$\newcommand{\N}{\mathcal{N}}\newcommand{\d}{\,\mathrm{d}}$I am trying to understand how the sum of squares of standard normal variables is a $\chi^2$ distribution. Note that I am not a student of probability theory, but am rather trying to make sense of some things in a formal manner from a background of analysis.
As I understand it:$$X\sim\N(0,1)\iff p(X\in I\subset\Bbb R)=\frac{1}{\sqrt{2\pi}}\int_I\exp\left(-\frac{1}{2}x^2\right)\d x$$
Allegedly, if $X_1,X_2,\cdots,X_n\sim\N(0,1)$, then:
$$\sum_{i=1}^nX_i^2\sim\chi_n^2$$
Where:
$$X\sim\chi^2_n\iff p(X\in I\subset\Bbb R^+)=\frac{1}{2^{n/2}\Gamma(n/2)}\int_Ix^{n/2-1}\exp(-x/2)\d x$$
I will try (and fail!) to show this.
The squares of these $X_i$ will lie in $\Bbb R^+$. I will proceed by induction. For $n=1$, we find that $X_1^2\in I\iff X_1\in\pm\sqrt{I}$, so I can make the substitution $x=u^2$ to retrieve the normal pdf of $X_1$. I believe it is a theorem that if two measures agree on all intervals in $\Bbb R$, they agree on all Borel sets - is this true? What's the name of this theorem if it is? I cannot recall, but I think I read this somewhere. Anyway, w.l.o.g (hopefully!) take $I=(a^2,b^2)\subset\Bbb R^+$ : $$\begin{align}p(X_1^2\in I)&=\int_{a^2}^{b^2}\mathrm{pdf}_{X_1^2}(x)\d x=\frac{1}{2}\left(\int_a^b2x\cdot\mathrm{pdf}_{X_1}(x)\d x+\int_{-b}^{-a}2x\cdot\mathrm{pdf}_{X_1}(x)\d x\right)\\&=\frac{1}{\sqrt{2\pi}}\left(\int_a^b x\exp(-\frac{1}{2}x^2)\d x+\int_{-b}^{-a}x\exp(-\frac{1}{2}x^2)\d x\right)\\&=\frac{1}{\sqrt{2\pi}}\left(\int_{a^2}^{b^2}\sqrt{u}\cdot\exp(-\frac{1}{2}u)(\frac{1}{2}u^{-1/2}\d u)-\int_{b^2}^{a^2}\sqrt{u}\cdot\exp(-\frac{1}{2}u)(\frac{1}{2}u^{-1/2}\d u)\right)\\&=\frac{1}{\sqrt{2\pi}}\int_{a^2}^{b^2}\exp(-\frac{1}{2}u)\d u\end{align}$$ But this is not consistent with the assertion that $X_1^2\sim\chi^2_1$, since the integral is missing a $u^{-1/2}$ term.
I have two questions:
- What's my mistake in the analysis of the case $n=1$?

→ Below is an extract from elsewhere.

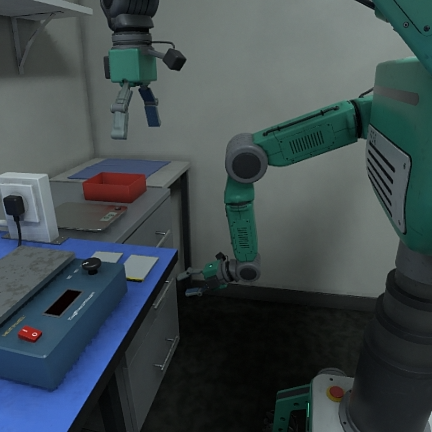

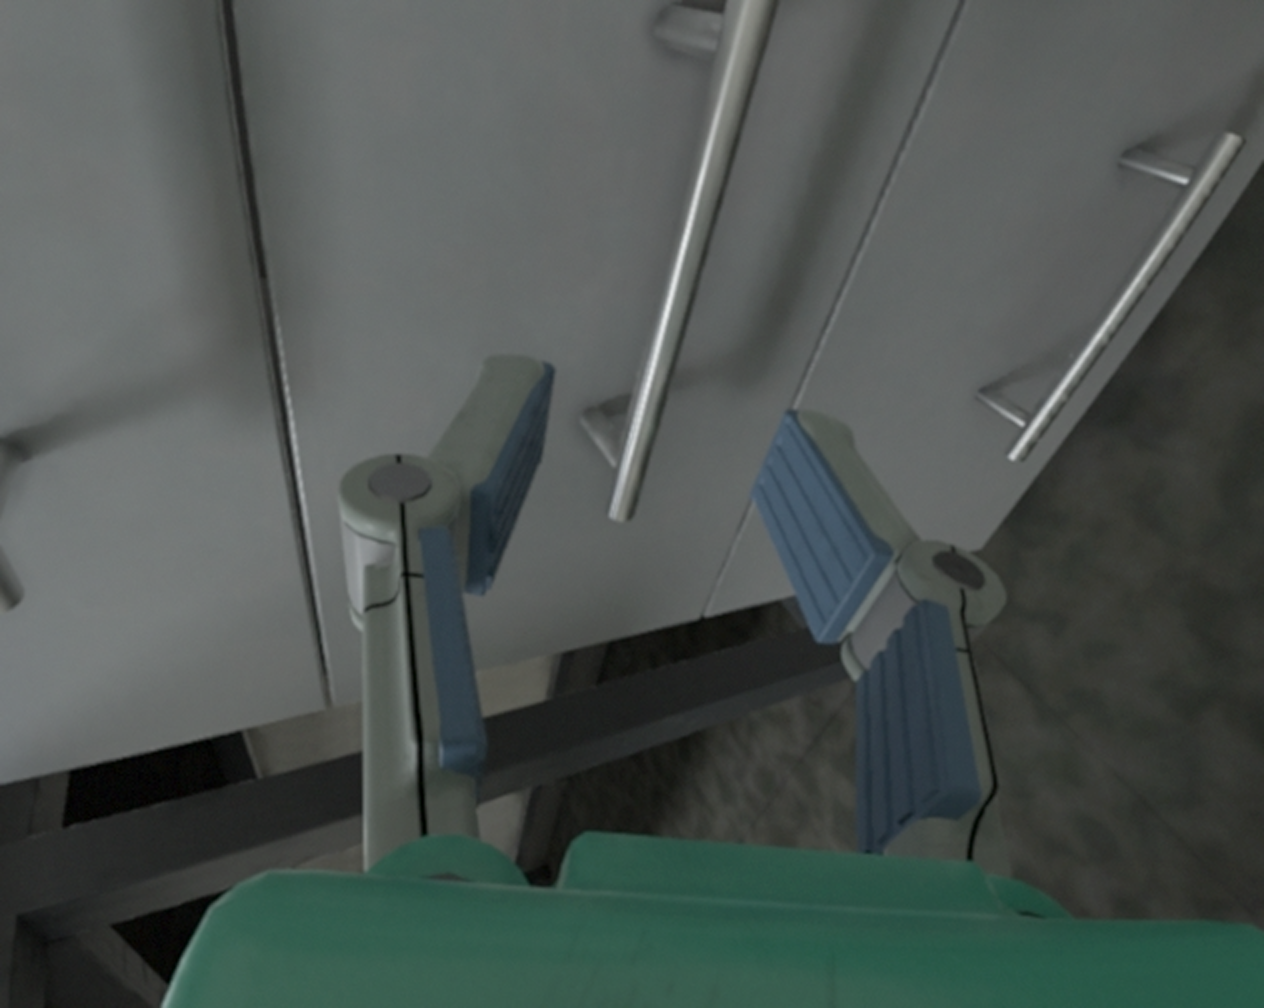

- To put my mind at rest, to show that the two distributions are the same over all Borel sets in $\Bbb R$, is it really sufficient to show equivalence over intervals?
Many thanks.
In your second equality you don't need to do a change of variables. You end up doing another change of variables when switching to $u$, which is the only substitution you actually need to do. \begin{align} P(X_1^2 \in [a^2, b^2]) &= P(X_1 \in [a,b] \cup [-b, -a]) \\ &= \int_{[a,b] \cup [-b, -a]} f_{X_1}(x) \, dx \\ &= 2 \int_a^b f_{X_1}(x) \, dx & \text{symmetry} \\ &= 2 \int_{a^2}^{b^2} \frac{1}{2\sqrt{u}} f_{X_1}(\sqrt{u}) \, du & u=x^2 \\ &= \int_{a^2}^{b^2} \frac{1}{\sqrt{2\pi}} u^{-1/2} e^{-u/2} \, du. \end{align}
Regarding upgrading "agreement on integrals" to "agreement on Borel sets," see Carathéodory's Extension Theorem.